Görünen o ki yine tek umudumuz seyirci
◼ Pandemi en çok kültür sanat etkinliklerinden bizi uzak bıraktı, bir tiyatrocu için hayat damarı olan sahneye çıkamamak çok üzücü bir durum. Bu noktada sizce tiyatrolar bıraktığımız yerden devam eder mi ayrıca virüs sizde psikolojik olarak nasıl bir etki ve değişim yarattı?
Tiyatrolar var olacak ama herkesin psikolojisini de emeklerini de büyük zarara uğrattı tabii ki. Zaten bir bağımsız oyuncu, tiyatrocu olarak da, ekip olarak da, bir mekan kurarak da ayakta kalmak ayrı ayrı büyük fedakarlık gerektiriyor. Ben çok üzgünüm sahneler kapandığı, birçok sanatçı işsiz kaldığı için. Ben de iki yıldır tiyatroyla geçiniyordum ve Görkem’in(Kasal) önerisiyle, onunla beraber gazeteci Pınar Öğünç’ün pandemide otuz beş farklı iş insanıyla yaptığı röportajları bir podcaste; ‘Bizler, Sizler, Onlar’ serimize dönüştürmeseydik daha zor atlatırdım. Ben çalışmadan durabilen biri olmadığım için zaten travmatik olan bu süreçte iyileştirici bir mesai oldu. Yeri gelmişken hem söz konusu serinin kitabını, İletişim Yayınları’ndan çıkan ‘Pandemi Zayiatı’nı hem de Gazete Duvar hesaplarından dinleyebileceğiniz serimizi önermek isterim. Çok kıymetli bir çalışma. Umarım yakında tamamen, aşılanma sayesinde toplumsal olarak sağlığımıza kavuşuruz. O zaman seyircinin desteğiyle, bu sürecin mağduru tüm sanatçıların yeniden ayaklanacağını umuyorum. Görünen o ki yine tek umudumuz seyirci.
Hayallerim şu an üstüne çalıştıklarımdan çok da farklı değil
◼ Siz çok hayal kurar mısınız, hayalimdi gerçekleşti dediğiniz neler var?
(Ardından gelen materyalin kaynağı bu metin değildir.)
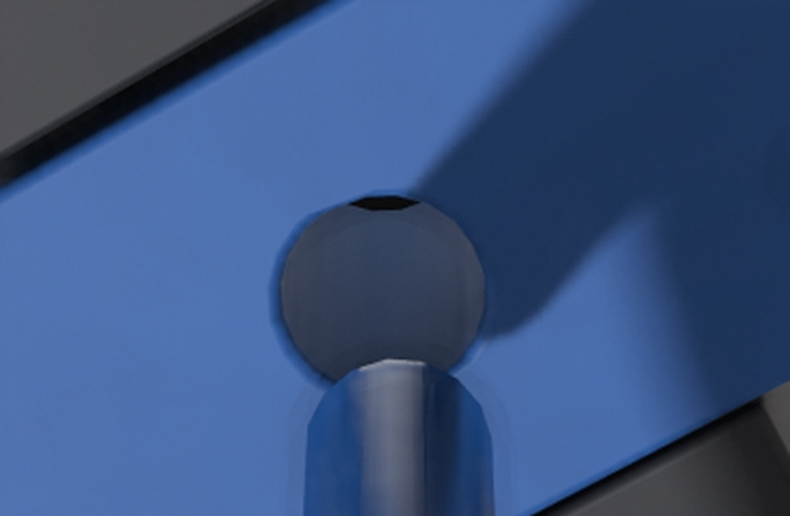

Şu ana kadar çalıştığım tüm yönetmenlerle, öncesinde çalışmayı dilemişimdir. Kısa vadede yeniden yeni bir oyun da çalışmak ve sahnede olmak istiyorum. Sinema yapmak tabi çok istiyorum. Yani aslında hayallerim şu an üstüne çalıştıklarımdan çok da farklı değil. Beraber bir dünya yaratıp keşfedeceğim insanlarla beraber çalışmak ve çalışmak hayalim.